Hal ini ia sadari sewaktu melihat kondisi kaum proletar yang kehilangan
semangat perlawananya. Bahkan dalam keaadaan miskin ditindas kapital, massa
proletar tak kunjung memiliki kesadaran kelas sebagai kelas yang ditindas.
Hal inilah yang menjadi titik berangkat gramsci untuk menganalisa faktor
melemahnya kesadaran kaum proletar di negaranya. Dengan begitu, ia pun
menyadari bahwa analisa ini hanyalah bersifat lokal.

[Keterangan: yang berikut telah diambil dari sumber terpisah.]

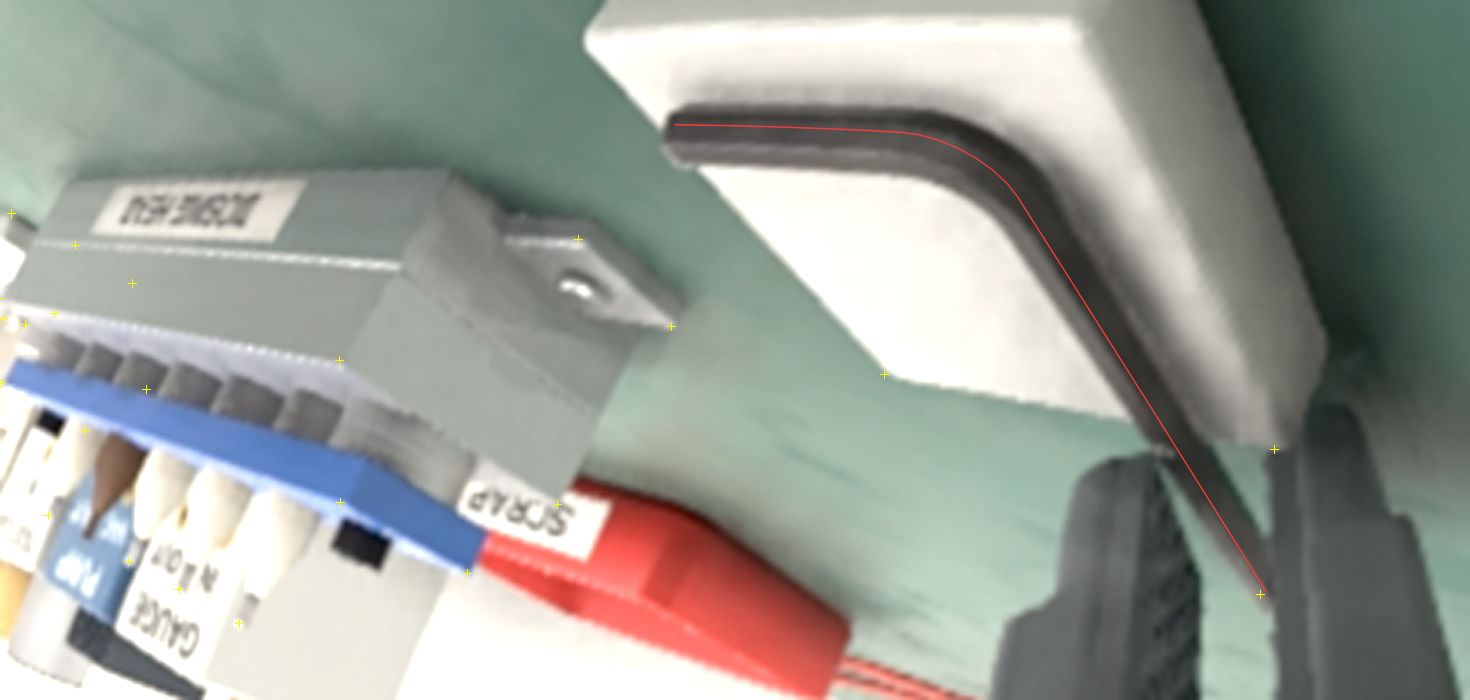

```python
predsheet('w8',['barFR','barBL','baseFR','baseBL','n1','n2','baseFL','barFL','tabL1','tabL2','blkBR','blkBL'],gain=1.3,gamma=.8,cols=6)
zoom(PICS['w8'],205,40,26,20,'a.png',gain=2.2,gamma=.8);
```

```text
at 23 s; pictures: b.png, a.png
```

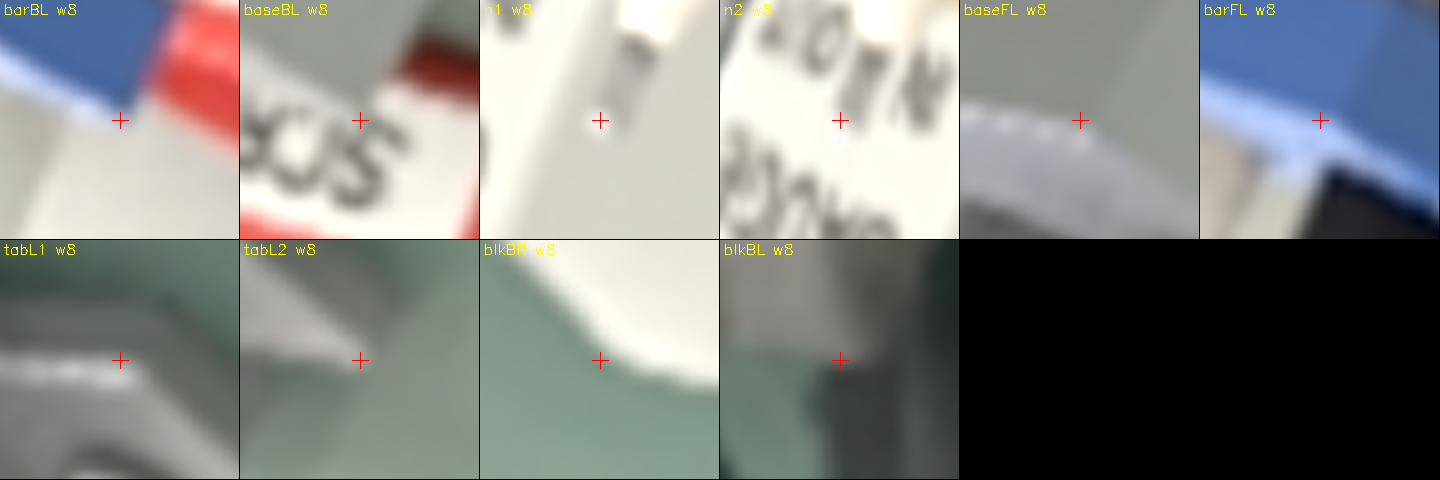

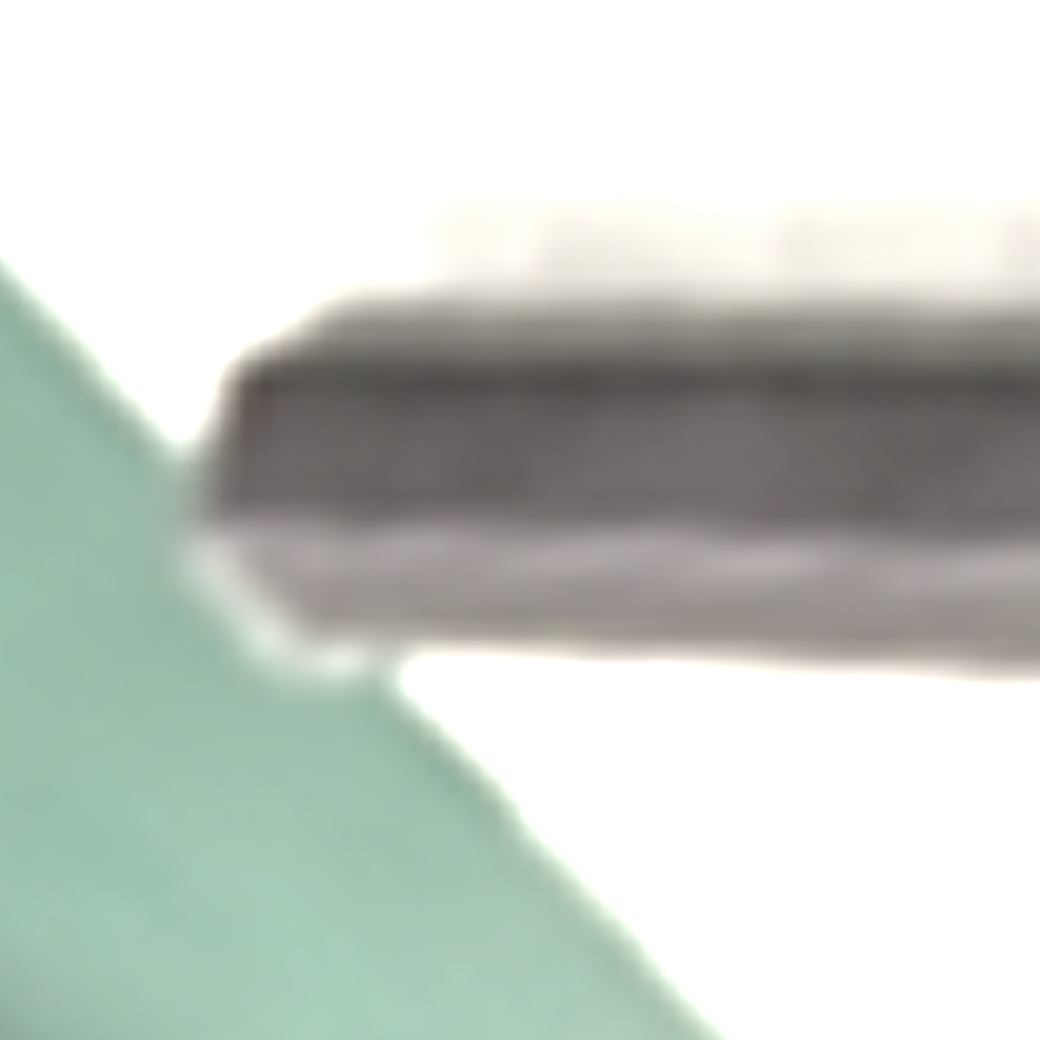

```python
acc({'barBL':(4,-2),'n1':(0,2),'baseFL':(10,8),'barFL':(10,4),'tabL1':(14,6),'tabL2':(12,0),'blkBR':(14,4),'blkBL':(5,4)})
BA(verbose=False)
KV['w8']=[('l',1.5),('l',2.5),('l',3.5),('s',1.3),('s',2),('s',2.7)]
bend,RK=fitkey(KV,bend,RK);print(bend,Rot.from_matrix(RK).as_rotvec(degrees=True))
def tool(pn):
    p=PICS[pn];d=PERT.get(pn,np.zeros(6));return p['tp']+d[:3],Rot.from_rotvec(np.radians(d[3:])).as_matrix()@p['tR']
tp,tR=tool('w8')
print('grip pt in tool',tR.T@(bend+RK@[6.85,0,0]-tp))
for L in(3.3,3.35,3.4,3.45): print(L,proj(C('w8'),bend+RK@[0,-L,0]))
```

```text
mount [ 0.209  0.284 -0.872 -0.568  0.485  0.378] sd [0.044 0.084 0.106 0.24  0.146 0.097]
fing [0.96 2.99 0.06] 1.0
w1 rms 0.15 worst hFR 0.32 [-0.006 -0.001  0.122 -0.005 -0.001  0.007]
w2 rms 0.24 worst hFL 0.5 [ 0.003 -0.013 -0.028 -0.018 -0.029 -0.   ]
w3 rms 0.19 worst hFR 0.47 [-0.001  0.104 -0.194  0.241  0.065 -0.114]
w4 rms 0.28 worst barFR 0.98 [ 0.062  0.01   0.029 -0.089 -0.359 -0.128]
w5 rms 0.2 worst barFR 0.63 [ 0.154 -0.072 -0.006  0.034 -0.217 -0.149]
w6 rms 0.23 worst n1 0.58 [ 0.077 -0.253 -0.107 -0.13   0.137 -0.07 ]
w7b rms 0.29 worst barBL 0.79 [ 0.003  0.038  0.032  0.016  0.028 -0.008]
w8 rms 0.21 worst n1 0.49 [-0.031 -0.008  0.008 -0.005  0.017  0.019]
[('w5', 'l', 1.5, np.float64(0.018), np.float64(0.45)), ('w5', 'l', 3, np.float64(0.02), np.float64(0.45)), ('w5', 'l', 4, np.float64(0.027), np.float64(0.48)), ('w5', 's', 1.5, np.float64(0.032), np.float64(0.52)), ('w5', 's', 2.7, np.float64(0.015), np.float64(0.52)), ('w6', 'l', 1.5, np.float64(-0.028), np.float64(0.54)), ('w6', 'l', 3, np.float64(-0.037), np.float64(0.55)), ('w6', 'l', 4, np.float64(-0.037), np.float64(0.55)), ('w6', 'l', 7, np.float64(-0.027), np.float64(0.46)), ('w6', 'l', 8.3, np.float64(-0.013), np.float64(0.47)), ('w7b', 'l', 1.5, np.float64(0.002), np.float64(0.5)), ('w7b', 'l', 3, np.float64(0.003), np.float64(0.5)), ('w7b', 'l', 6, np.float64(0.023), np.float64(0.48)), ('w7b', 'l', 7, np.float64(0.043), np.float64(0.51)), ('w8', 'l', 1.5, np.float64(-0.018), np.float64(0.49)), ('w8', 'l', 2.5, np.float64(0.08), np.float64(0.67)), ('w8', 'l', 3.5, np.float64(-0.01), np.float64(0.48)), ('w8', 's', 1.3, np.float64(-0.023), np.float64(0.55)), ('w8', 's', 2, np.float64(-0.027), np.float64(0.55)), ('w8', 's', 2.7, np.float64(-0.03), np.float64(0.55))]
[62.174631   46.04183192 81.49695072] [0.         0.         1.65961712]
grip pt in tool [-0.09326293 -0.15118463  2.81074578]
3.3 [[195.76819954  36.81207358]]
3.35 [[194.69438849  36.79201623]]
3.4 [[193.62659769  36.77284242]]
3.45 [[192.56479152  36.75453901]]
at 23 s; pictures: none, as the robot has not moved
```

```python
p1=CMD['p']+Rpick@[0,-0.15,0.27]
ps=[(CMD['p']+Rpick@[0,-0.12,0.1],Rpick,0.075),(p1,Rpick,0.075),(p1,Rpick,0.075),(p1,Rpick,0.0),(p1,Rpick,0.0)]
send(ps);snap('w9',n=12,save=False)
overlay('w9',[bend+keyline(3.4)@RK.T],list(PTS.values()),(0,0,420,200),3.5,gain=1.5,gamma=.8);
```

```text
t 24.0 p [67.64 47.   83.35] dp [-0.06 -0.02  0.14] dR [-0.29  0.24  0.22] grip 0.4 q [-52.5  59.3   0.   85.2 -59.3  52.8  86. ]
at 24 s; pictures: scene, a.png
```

Hegemoni sendiri adalah pengaruh dominiasi dan kekuasaan yang bermain di
wilayah kultural dan intelektual. Ia mengada lewat sarana-sarana publik seperti
sekolah, universitas, media dan surat kabar. Dalam bahasa Gramsci, penyebar
hegemoni adalah masyarakat sipil. Sebellumya, gramsci membagi negara dalam
dua golongan. Masyarakat politik dan masyarakat sipil. Masyarakat politik
mencakup lembaga-lembaga negara seperti aparat dan kejaksaan. Sementara
masyarakat sipil seperti universitas, sekolah dan media. Masyarakat politik
bergerak dalam wilayah kekuasaan. Dan menjankan pengaruhnya melalui
kekuatan dan paksaan. Sementara masyarakat sipil berjalan pada wilayah
kultural dan intelektual.

Dampak dari hegemoni adalah redupnya kesadaran melawan masyarakat


tertindas. Norma-norma dalam masyarakat diatur sedemikian rupa agar orangorang menjadi tertib, pasif dan tidak kritis. Bahkan di kala seseorang kelaparan
mungkin saja ia hanya pasrah dan mengatakan bahwa hal takdir Tuhan. Padahal
sebelum menjangkau kesana, seyogyanya orang tersebut mapu melihat relasi
kenyataan antara perutnya yang lapar dan birorasi yang korup. Dalam hal ini,
ajaran agama menjadi alat hegemoni yang mengaburkan kesadaran seseorang
akan kenyataan.
Terhadap hegemoni, gramsci mengusulkan perang posisi atau counter hegemoni.
Yaitu menciptakan wacana tandingan melawan hegemoni negara. Jika negara
mempopulerkan ajaran tentang ketaatan buta lewat sekolah-sekolah. Maka
massa yang ditindas bisa mempopulrkan ajaran perlawanan kepada rakyat.
Namun juga patut disadari bahwa terdapat kelemahan dalam perang posisi. Ia
dalah basis material massa sendiri dalam menyebarkan gagasanya. Jika negara
memiliki universitas, lembaga hukum dan media maka apa yang rakyat punya.
Selain itu, legitimasi yang dimiliki rakyat juga kurang diyakini sebagian rakyat
lainya. Mayoritas massa belum meyadari kenyataan ini dan menganggap perang
posisi adalah tindakan buruk.
Persoalan ini belum bisa penulis pecahkan karena masih minimnya refrensi dan
literatur yang dibaca. Dengan demikian, penulis berharap persoalan perang
posisi ini menjadi PR bersama dalam mewujudkan perang posisi. Sekali lagi,
Gramsci mengaggap persoalan hegemoni yang menurut kaum marxis hanyalah
epifenomena yang tak menyentuh akar persoalan sebagai sebuah urgensi
tersendiri, terutama dalam kondisi negara modern. Esok, penulis berencana
menambah literatur dengan membaca buku prison notebook karya Gramsci. Hal
ini terkendala karena harga yang belum terjangkau, lagi-lagi persoalanya
menyentuh basis struktur. Semoga bermanfaat.